Reference no: EM13141579
Consider a homogeneous product industry with inverse market demand given by p = 1100 - 2Q There is currently one incumbent firm (firm 1) and one potential competitor (firm 2). Entry into this industry implies a fixed cost of 450. Each firm has constant marginal cost of 300.
a) Calculate firm 1's profit-maximizing output and profits in the absence of potential competition.
b) Determine the Nash equilibrium in the case that firms 1 and 2 compete à la Cournot.
Now, suppose that firms 1 and 2 compete à la Stackelberg: Firm 1 decides on its production capacity first, followed by firm 2.
c) Calculate the output and profits of both firms in case firm 1 accommodates entry.
d) Does firm 1 enjoy a first-mover advantage, i.e., are its profits greater under Stackelberg competition than under Cournot competition?
e) Calculate the output firm 1 should set to deter entry.
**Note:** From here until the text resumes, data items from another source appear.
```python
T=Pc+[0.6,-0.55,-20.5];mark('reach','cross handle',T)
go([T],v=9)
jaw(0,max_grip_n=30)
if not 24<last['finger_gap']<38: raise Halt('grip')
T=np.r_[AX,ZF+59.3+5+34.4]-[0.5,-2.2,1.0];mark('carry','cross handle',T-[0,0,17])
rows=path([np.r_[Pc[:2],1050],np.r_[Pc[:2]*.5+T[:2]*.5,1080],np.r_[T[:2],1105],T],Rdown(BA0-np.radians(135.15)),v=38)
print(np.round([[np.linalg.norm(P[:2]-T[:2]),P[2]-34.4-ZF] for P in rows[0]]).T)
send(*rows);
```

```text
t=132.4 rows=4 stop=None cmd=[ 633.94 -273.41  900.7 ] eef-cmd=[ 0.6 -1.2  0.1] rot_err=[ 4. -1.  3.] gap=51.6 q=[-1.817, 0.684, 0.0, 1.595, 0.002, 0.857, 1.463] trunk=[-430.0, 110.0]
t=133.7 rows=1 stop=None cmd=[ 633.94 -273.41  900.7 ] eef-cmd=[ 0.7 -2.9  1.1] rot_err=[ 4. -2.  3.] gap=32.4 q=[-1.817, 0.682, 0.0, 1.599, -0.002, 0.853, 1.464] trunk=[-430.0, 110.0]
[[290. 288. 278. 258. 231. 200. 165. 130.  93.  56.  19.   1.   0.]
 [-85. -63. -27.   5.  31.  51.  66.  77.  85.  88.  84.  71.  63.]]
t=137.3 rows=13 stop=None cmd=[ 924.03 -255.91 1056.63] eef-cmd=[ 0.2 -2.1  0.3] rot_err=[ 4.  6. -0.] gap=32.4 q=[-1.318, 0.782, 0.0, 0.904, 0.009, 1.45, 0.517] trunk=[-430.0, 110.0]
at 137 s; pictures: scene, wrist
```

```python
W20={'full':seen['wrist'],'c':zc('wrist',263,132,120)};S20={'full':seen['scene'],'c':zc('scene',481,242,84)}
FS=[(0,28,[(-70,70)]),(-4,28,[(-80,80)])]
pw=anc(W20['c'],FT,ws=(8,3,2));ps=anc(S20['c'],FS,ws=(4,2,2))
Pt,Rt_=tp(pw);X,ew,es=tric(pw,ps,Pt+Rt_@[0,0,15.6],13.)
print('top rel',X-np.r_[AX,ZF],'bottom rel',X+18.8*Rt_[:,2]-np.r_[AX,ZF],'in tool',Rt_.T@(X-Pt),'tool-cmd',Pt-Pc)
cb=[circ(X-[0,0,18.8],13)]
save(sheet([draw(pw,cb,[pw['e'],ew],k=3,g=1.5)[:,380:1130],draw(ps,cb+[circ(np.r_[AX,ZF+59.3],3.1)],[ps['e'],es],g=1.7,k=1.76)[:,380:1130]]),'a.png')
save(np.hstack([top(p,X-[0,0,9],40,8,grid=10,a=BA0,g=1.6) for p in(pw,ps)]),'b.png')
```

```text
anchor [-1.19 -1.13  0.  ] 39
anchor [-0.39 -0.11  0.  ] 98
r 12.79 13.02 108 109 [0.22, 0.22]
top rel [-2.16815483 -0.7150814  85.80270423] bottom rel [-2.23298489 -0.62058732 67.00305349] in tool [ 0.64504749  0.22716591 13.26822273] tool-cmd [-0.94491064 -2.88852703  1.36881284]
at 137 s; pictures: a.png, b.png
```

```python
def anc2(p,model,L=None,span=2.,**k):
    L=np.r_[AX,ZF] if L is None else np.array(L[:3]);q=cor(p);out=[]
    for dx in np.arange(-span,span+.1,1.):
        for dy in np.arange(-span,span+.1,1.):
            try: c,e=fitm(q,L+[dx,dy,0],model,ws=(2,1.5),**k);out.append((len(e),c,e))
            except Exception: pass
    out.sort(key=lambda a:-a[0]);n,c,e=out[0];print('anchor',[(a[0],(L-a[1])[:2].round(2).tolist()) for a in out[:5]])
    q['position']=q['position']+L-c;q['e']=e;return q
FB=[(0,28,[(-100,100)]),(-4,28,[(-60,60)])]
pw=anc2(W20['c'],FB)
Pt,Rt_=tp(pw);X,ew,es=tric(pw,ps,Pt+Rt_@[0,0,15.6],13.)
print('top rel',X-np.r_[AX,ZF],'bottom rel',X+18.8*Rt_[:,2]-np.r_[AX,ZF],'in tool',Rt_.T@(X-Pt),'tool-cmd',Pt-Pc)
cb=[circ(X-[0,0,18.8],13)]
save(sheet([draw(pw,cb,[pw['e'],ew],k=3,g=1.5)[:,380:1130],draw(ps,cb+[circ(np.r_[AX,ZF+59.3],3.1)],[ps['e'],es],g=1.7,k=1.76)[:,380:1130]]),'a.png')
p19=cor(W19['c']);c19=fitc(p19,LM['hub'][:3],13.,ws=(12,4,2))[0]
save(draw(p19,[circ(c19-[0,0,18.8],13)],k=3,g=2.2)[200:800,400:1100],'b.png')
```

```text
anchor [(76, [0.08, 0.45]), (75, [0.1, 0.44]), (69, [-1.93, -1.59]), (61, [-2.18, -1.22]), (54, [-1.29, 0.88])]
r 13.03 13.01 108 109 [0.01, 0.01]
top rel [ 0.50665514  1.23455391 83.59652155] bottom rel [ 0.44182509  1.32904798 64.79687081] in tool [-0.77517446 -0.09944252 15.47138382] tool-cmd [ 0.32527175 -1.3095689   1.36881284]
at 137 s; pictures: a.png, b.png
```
f) Calculate consumer surplus in the case of entry deterrence and in the case of entry accommodation. Which situation leads to the largest consumer surplus?
g) In the case of entry accommodation, how far below 300 would firm 2's marginal cost have to fall so that it achieved the same market share as firm 1? In answering the question, assume that firm 1 knows this marginal cost when deciding on its own quantity. Furthermore assume that the marginal cost of the leader is still 300.